El edificio destaca ante todo por presentar una estructura acorde con las necesidades a las que iba destinado el edificio. A la planta baja y el semisótano se le dio un uso comercial y las cuatro plantas superiores fueron dispuestas para viviendas. A su vez, divide el piso principal en dos residencias, una para cada propietario y otras cuatro con el objetivo de alquilarlas. La cimentación del edificio aplicando el método usado tradicionalmente en Cataluña y que consistía en zanjas corridas rellenas de mampostería hormigonada resulta ser revolucionaria para los técnicos leoneses de la época. Estructuralmente se diferencian claramente los muros de los pilares. Para las viviendas utiliza muros convencionales que descansan sobre jácenas de hierro sirviendo así de soporte para el edificio y de distribución de las plantas mientras que en la planta baja y en el semisótano aplicó por primera vez la planta libre, en la que substituye los habituales muros de carga por 28 columnas de hierro colado que transforman estos dos niveles en grandes deambulatorios y que le permiten conseguir tanto la máxima flexibilidad en la distribución del espacio destinado al uso comercial, como mejor luz y una constante renovación del aire. El aspecto exterior nos recuerda a los castillos franceses el valle del Loira, abandonando Gaudí inspiraciones árabes y mudéjar. Es un gran bloque pétreo pero con interesantes recursos arquitectónicos rematado con los pináculos de las torres.

Se acentúa la horizontalidad del edificio aligerando los lienzos de las fachadas a través de las cornisas en voladizo, rodeando todo el edificio, el ritmo regular en la distribución de las ventanas, la verja que recorre el foso y la cubierta de pizarra. Otros elementos importantes y que evocan a la arquitectura gótica es el remate de sus ángulos por cuatro torreones cilíndricos que se apoyan sobre unas ménsulas y se culminan con agudas caperuzas de pizarra así como el foso que rodea todo el edificio, pero el arquitecto busca en él un carácter funcional para justificar su presencia; posiblemente sea una galería de servicio al descubierto o un patio de luces que permite que penetre la luz hacia el semisótano. La cubierta es de cuatro vertientes muy inclinadas y equivalente a la altura de dos plantas del edificio. Además de actuar de cerramiento del edificio pone de manifiesto tres preocupaciones de Gaudí, el aislamiento, la luz y la ventilación. En su parte alta sostiene seis grandes lucernarios que, mediante viguetas de hierro, sujetan las claraboyas de vidrio, a través de las que penetra la luz dentro del edificio hasta alcanzar la planta principal y que, por estar elevados unos centímetros, permiten también una constante ventilación de los espacios interiores del inmueble.

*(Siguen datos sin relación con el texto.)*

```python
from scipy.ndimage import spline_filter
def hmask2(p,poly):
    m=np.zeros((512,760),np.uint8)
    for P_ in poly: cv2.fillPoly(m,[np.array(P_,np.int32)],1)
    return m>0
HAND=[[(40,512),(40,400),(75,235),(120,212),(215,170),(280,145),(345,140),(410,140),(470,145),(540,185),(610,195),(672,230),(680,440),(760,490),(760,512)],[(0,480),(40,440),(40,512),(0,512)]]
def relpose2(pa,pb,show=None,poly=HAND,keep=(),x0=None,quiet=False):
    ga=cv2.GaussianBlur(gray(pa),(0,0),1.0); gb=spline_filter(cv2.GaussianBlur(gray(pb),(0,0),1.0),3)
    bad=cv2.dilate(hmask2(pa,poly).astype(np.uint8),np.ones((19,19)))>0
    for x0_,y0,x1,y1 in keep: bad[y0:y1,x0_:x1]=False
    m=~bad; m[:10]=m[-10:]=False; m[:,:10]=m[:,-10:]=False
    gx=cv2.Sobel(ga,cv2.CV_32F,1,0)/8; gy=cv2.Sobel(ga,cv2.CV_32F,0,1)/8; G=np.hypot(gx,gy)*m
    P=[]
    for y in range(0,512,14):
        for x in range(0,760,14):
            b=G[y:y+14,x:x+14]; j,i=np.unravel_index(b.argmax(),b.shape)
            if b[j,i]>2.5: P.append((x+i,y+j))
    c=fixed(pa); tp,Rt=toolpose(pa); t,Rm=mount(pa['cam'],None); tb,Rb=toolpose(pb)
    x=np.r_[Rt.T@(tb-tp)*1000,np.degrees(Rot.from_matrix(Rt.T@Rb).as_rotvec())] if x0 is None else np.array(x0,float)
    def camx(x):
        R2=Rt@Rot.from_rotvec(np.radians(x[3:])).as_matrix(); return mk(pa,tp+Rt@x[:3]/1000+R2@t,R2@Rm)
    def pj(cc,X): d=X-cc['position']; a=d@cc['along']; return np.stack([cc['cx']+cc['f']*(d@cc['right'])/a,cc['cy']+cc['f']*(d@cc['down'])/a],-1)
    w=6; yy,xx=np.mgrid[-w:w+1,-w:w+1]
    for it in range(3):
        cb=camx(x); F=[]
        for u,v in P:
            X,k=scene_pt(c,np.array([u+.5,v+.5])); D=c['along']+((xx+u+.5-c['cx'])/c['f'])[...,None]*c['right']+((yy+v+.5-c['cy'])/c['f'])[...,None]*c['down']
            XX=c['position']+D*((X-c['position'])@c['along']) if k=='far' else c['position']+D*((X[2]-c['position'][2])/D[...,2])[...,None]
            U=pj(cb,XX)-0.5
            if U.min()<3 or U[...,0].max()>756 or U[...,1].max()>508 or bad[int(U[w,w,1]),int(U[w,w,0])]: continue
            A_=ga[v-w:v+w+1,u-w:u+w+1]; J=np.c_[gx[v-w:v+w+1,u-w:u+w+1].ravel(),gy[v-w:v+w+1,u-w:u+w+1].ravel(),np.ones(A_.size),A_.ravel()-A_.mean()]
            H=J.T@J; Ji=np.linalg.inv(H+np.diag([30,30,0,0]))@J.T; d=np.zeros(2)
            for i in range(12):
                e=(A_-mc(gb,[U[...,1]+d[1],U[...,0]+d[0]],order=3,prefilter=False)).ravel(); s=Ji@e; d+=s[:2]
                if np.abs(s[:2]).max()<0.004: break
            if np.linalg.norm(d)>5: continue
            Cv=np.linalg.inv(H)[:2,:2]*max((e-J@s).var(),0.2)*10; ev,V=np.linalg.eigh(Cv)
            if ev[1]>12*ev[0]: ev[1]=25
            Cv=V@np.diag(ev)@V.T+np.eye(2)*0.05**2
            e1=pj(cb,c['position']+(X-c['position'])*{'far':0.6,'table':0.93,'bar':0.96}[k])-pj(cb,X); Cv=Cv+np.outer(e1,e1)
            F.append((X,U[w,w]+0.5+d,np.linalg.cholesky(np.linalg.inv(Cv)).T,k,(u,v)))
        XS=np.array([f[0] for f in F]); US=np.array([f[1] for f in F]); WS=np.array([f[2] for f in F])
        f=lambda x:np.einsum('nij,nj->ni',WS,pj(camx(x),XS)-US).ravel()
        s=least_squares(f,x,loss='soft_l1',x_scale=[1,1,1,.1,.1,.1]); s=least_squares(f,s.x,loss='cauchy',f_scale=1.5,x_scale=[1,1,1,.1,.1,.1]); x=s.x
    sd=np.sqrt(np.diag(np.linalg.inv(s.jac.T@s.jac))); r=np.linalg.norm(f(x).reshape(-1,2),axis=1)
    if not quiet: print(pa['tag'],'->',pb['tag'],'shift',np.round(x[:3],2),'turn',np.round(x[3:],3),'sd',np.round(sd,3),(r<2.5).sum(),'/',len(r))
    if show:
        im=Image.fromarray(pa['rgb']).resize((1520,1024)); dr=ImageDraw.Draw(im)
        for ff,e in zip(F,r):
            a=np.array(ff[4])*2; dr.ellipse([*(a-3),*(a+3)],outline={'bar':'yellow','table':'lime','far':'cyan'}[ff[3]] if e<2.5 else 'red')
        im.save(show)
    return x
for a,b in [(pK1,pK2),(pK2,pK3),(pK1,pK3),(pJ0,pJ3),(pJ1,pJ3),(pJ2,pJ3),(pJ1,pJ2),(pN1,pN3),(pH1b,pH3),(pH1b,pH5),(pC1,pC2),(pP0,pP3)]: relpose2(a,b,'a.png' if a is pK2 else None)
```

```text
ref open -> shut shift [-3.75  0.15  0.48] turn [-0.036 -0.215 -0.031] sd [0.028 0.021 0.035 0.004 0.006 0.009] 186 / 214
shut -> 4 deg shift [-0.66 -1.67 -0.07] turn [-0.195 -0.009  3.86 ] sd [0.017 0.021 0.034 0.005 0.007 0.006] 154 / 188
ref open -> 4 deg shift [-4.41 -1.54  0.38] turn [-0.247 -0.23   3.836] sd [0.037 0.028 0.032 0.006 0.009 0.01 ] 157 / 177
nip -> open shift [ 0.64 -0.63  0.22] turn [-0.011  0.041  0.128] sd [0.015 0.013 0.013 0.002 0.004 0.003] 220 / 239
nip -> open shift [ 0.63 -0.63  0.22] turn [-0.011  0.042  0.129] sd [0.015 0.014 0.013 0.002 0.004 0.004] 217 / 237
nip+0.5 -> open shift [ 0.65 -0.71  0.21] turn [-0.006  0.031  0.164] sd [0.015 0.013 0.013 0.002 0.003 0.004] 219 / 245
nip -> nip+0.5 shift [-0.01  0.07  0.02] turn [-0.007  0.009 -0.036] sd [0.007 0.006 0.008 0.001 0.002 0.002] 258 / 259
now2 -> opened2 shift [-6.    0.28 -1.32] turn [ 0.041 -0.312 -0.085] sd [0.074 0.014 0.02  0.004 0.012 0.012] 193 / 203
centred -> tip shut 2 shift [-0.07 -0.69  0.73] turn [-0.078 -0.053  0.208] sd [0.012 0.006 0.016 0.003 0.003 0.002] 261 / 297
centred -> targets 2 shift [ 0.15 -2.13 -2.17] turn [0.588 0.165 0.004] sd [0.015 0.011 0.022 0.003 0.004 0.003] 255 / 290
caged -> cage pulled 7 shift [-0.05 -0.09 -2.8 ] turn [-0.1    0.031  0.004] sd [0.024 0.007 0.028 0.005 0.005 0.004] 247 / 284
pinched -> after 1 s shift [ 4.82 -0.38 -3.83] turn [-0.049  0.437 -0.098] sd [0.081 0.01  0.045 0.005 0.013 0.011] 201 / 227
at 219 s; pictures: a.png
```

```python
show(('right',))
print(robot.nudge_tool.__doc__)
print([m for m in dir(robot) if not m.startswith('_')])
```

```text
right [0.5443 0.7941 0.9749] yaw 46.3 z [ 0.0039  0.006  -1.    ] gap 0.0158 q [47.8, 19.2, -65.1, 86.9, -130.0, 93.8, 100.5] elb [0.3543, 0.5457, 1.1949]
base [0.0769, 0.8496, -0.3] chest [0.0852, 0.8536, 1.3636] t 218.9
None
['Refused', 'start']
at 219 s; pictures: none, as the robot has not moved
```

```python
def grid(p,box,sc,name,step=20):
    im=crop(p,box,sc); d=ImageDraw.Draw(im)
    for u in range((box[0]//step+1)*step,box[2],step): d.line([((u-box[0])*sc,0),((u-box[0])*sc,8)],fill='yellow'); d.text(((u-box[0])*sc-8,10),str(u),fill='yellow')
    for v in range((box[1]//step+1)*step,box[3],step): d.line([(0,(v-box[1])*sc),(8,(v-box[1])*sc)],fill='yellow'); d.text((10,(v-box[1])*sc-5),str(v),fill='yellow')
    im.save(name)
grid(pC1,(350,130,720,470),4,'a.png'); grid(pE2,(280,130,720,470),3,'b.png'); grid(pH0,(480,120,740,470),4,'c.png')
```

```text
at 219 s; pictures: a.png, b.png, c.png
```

La techumbre es de pizarra sostenida sobre un entramado de madera. Respecto a los elementos ornamentales destaca la puerta de forja de la entrada principal. En el espectacular intradós de esta pieza excepcional se representa envuelto en motivos vegetales un león con la mandíbula abierta. Sobre la puerta principal se emplaza una imagen de san Jorge lanceando al dragón, realizada por el escultor catalán Llorenç Matamala.